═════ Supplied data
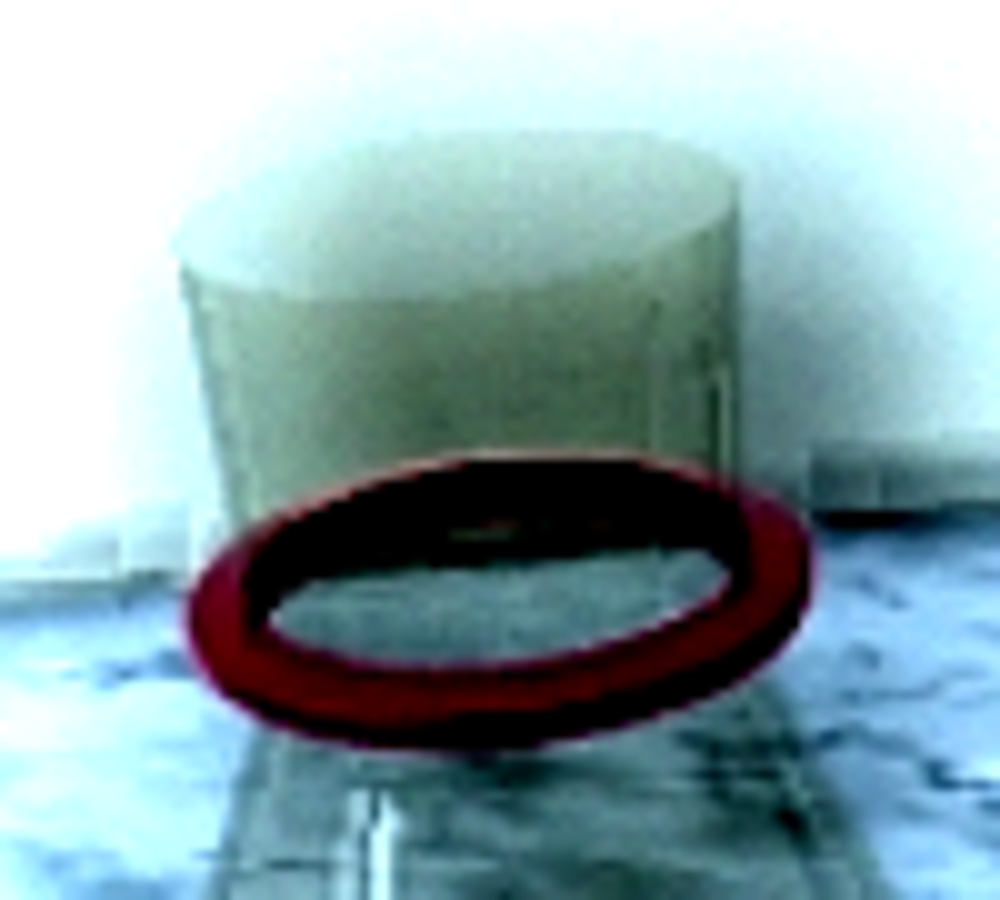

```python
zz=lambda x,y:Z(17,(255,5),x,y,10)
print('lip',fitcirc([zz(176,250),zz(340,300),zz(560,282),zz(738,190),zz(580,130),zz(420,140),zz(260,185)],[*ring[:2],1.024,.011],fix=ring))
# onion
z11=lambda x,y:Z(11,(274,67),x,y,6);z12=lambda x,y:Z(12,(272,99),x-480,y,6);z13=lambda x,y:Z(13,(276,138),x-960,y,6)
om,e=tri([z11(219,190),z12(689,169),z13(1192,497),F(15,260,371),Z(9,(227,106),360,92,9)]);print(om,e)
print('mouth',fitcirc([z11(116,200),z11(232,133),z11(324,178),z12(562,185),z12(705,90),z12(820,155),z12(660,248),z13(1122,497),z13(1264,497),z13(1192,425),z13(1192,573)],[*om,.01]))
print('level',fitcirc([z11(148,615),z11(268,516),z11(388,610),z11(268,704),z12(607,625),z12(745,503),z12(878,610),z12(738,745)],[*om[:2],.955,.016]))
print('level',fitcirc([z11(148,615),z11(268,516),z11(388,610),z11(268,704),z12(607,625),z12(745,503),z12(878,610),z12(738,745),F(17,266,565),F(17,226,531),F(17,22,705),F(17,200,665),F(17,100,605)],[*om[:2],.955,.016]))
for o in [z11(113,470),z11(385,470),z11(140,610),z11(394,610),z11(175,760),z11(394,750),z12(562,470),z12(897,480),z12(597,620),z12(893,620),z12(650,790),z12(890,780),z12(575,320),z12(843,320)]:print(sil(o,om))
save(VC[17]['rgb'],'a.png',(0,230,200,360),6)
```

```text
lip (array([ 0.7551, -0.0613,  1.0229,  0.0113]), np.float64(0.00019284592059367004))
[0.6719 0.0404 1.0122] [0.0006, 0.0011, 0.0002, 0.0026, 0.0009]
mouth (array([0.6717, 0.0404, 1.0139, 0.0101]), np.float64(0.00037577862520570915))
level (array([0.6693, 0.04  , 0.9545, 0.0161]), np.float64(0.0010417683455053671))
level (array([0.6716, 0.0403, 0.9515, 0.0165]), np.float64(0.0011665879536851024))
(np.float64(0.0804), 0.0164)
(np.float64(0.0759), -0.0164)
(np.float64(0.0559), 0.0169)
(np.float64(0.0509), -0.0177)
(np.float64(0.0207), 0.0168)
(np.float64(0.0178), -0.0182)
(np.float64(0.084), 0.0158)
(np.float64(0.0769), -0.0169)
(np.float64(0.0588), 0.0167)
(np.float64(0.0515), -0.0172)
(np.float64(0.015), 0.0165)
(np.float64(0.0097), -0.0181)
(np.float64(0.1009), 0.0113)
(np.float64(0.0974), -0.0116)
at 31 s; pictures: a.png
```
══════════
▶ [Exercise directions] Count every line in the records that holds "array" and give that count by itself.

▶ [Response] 4